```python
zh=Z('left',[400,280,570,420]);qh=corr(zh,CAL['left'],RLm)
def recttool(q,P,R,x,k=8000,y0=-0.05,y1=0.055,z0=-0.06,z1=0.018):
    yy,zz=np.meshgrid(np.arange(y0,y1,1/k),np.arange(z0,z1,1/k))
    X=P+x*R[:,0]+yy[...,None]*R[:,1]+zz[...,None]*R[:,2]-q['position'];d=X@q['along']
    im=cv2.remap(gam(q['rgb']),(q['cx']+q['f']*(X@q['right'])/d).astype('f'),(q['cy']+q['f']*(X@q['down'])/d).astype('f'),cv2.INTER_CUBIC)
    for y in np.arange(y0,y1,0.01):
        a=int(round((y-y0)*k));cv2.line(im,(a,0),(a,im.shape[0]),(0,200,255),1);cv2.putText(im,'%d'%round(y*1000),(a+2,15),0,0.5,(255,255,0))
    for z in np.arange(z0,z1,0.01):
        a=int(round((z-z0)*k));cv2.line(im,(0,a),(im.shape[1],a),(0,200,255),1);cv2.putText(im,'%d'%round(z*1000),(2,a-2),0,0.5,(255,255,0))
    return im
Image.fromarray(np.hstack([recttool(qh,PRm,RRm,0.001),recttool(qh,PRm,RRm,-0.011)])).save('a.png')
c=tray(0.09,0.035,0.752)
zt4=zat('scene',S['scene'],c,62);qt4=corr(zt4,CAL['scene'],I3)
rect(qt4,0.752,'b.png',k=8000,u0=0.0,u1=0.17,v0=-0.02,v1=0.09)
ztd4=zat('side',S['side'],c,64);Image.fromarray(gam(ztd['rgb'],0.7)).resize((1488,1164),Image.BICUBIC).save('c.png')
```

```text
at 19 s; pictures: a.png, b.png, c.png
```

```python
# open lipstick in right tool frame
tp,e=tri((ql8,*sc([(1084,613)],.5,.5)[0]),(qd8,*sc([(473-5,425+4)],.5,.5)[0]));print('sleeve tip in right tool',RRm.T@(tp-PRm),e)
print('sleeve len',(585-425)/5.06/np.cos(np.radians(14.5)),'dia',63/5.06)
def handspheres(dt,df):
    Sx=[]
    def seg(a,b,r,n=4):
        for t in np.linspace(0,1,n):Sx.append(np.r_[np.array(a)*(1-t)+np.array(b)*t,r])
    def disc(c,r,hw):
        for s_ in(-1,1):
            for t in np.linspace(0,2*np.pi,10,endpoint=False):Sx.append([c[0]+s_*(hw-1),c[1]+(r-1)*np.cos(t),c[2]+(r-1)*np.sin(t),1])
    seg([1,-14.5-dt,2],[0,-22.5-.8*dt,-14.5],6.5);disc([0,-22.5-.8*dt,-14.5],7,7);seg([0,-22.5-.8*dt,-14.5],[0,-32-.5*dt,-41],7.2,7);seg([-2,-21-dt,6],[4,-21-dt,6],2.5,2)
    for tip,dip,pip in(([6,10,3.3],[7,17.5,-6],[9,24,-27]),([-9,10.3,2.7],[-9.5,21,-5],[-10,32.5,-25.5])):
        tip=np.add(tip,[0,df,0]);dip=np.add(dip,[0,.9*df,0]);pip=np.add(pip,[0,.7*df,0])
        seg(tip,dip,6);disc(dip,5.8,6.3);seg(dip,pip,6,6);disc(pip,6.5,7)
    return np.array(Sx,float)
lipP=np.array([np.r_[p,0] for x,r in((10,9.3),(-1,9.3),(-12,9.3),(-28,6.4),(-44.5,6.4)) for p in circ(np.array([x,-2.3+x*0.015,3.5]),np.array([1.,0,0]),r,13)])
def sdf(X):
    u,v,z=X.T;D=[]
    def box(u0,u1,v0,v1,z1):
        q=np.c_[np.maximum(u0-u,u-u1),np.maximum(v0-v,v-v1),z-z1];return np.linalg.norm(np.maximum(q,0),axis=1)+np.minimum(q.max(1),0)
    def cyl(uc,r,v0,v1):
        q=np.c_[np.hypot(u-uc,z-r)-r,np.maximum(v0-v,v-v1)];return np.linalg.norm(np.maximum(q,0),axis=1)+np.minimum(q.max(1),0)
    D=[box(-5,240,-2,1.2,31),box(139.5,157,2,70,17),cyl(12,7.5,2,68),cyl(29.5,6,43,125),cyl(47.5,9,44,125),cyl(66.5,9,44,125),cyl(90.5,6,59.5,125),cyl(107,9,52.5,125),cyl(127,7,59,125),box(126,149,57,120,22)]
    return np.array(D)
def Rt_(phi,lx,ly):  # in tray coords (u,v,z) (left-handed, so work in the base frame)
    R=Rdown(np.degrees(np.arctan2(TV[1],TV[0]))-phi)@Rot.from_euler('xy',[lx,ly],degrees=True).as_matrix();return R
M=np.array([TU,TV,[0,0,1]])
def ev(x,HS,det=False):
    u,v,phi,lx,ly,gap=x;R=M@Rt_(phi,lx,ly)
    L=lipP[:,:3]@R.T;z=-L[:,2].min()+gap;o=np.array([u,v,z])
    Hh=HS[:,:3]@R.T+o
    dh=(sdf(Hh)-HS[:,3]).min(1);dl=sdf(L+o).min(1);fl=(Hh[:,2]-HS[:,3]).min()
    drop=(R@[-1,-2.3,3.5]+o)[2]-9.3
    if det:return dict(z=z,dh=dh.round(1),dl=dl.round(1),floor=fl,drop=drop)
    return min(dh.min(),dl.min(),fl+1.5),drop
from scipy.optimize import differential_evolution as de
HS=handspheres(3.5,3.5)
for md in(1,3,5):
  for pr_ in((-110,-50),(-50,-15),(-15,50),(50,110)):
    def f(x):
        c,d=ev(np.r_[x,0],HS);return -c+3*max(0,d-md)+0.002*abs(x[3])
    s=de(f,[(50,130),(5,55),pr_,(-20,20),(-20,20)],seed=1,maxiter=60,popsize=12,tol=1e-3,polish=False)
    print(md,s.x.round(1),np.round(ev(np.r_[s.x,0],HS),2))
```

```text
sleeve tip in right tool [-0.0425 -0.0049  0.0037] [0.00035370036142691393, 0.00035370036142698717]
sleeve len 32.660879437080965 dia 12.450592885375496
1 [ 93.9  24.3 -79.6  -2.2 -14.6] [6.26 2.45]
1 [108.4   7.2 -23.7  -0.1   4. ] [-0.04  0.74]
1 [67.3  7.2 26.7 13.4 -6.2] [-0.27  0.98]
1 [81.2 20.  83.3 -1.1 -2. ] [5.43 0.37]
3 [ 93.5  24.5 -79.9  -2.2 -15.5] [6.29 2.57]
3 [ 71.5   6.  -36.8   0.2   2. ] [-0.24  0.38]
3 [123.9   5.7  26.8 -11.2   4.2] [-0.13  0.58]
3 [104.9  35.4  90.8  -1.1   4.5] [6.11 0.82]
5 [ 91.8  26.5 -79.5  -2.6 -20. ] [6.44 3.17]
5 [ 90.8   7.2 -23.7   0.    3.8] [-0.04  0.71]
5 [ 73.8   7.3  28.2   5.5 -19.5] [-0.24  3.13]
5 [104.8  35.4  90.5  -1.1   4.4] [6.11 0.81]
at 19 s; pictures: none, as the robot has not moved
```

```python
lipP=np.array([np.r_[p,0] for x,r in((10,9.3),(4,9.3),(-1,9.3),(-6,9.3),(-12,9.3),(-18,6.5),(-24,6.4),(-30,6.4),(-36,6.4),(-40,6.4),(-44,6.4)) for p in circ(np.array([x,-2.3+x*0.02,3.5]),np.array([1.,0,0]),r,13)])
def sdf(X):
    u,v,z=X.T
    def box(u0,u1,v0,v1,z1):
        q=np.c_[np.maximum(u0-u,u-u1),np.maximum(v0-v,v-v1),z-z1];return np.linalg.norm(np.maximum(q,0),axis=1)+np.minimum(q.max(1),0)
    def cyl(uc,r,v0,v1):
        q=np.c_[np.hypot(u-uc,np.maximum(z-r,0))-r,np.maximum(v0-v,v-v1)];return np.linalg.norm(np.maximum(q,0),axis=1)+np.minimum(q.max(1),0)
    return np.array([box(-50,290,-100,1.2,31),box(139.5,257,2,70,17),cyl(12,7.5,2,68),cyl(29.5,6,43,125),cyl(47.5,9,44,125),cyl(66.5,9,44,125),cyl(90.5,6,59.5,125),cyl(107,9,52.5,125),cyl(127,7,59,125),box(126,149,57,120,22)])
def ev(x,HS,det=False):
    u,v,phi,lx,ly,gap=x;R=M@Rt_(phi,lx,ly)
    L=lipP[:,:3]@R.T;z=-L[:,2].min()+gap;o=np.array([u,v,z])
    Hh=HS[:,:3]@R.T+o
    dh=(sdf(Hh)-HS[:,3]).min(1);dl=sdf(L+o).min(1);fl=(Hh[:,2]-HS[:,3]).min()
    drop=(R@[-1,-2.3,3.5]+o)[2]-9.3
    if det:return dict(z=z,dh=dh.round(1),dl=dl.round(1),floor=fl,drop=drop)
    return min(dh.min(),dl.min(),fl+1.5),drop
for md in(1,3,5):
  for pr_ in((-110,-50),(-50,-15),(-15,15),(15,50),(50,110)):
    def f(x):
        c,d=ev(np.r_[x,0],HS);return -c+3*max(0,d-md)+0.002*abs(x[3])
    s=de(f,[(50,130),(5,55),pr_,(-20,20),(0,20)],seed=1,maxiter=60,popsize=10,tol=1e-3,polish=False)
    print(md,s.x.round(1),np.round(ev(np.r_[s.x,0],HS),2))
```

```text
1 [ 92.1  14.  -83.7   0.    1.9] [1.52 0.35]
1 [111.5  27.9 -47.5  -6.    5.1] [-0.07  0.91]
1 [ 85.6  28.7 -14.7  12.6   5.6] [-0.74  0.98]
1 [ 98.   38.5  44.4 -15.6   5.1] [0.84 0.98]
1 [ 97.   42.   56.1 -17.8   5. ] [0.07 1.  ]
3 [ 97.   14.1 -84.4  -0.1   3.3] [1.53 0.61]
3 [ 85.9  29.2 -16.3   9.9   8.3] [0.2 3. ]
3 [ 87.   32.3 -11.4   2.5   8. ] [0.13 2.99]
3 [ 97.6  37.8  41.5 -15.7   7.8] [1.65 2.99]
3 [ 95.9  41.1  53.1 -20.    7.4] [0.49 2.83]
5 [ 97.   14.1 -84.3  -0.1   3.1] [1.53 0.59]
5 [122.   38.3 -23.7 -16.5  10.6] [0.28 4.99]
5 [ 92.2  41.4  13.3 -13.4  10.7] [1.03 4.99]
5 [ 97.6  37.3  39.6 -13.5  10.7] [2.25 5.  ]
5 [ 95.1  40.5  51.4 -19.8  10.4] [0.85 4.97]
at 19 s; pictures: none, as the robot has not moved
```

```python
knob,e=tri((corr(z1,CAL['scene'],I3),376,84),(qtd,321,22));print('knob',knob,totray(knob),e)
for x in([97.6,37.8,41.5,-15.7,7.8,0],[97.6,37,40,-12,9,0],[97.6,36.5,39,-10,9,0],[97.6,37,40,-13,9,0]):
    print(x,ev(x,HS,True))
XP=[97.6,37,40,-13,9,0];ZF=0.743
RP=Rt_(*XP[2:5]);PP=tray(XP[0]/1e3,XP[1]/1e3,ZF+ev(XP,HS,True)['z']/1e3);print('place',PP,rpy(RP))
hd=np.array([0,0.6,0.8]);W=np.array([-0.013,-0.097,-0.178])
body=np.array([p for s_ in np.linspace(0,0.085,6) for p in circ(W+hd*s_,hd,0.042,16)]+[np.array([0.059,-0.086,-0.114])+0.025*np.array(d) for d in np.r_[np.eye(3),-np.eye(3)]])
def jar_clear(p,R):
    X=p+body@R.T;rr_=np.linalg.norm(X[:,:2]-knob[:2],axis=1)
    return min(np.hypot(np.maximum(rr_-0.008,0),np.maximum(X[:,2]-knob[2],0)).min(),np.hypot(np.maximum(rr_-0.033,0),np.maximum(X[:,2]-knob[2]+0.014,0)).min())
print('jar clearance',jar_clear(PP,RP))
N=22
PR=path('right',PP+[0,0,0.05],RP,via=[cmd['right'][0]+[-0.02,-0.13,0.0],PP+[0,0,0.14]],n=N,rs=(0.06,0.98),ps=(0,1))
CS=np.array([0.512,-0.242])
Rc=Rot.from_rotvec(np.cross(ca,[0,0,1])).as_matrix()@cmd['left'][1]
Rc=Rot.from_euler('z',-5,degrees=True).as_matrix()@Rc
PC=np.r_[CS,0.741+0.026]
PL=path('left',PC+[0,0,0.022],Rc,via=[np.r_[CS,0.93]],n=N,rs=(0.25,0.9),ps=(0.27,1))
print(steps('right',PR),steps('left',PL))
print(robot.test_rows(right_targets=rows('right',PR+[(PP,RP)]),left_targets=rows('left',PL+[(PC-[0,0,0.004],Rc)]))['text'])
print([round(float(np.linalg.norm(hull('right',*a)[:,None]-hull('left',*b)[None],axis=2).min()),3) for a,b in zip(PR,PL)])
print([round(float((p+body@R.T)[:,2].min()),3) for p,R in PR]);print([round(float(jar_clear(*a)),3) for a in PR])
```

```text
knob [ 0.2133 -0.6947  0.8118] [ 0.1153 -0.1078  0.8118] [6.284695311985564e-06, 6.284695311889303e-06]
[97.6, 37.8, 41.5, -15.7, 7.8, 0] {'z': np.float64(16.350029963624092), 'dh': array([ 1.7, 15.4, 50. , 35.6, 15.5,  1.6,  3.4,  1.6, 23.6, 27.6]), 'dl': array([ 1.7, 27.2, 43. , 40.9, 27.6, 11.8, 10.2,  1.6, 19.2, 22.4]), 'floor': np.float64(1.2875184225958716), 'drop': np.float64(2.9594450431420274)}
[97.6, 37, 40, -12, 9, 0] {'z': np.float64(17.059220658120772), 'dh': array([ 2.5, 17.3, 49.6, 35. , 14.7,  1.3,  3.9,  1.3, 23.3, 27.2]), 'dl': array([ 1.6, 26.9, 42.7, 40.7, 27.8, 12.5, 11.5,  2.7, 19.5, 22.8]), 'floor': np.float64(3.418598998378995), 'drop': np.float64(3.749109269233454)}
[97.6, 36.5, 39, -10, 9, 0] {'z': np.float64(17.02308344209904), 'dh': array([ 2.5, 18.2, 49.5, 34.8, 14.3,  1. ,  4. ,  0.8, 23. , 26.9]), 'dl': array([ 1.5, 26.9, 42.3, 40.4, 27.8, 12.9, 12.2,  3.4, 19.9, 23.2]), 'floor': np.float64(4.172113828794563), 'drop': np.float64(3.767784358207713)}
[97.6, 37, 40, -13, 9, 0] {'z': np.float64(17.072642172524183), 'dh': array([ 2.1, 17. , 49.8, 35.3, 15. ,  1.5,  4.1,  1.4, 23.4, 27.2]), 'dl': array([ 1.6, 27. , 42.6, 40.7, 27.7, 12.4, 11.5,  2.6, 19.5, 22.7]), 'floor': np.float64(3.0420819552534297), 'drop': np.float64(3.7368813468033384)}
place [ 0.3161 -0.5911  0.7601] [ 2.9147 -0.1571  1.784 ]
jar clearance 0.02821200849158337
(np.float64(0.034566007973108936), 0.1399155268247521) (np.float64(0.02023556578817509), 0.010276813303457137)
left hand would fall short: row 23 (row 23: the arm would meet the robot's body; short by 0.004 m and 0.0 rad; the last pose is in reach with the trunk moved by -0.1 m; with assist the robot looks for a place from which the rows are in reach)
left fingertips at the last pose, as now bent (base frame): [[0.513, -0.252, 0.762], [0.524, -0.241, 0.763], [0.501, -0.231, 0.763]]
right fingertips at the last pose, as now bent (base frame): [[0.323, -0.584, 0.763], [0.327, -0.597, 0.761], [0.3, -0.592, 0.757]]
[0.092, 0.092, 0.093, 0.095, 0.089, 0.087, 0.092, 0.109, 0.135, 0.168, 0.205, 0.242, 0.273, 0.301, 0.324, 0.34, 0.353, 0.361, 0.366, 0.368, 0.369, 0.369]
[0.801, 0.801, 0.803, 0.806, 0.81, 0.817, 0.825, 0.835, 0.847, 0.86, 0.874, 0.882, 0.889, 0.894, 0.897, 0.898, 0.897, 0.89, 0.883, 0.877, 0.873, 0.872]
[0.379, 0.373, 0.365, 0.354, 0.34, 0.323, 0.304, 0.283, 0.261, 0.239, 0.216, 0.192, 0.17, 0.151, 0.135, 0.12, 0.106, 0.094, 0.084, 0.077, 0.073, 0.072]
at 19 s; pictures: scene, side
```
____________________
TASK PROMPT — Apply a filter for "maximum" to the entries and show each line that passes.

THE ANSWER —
        q=np.c_[np.maximum(u0-u,u-u1),np.maximum(v0-v,v-v1),z-z1];return np.linalg.norm(np.maximum(q,0),axis=1)+np.minimum(q.max(1),0)
        q=np.c_[np.hypot(u-uc,z-r)-r,np.maximum(v0-v,v-v1)];return np.linalg.norm(np.maximum(q,0),axis=1)+np.minimum(q.max(1),0)
        q=np.c_[np.maximum(u0-u,u-u1),np.maximum(v0-v,v-v1),z-z1];return np.linalg.norm(np.maximum(q,0),axis=1)+np.minimum(q.max(1),0)
        q=np.c_[np.hypot(u-uc,np.maximum(z-r,0))-r,np.maximum(v0-v,v-v1)];return np.linalg.norm(np.maximum(q,0),axis=1)+np.minimum(q.max(1),0)
    return min(np.hypot(np.maximum(rr_-0.008,0),np.maximum(X[:,2]-knob[2],0)).min(),np.hypot(np.maximum(rr_-0.033,0),np.maximum(X[:,2]-knob[2]+0.014,0)).min())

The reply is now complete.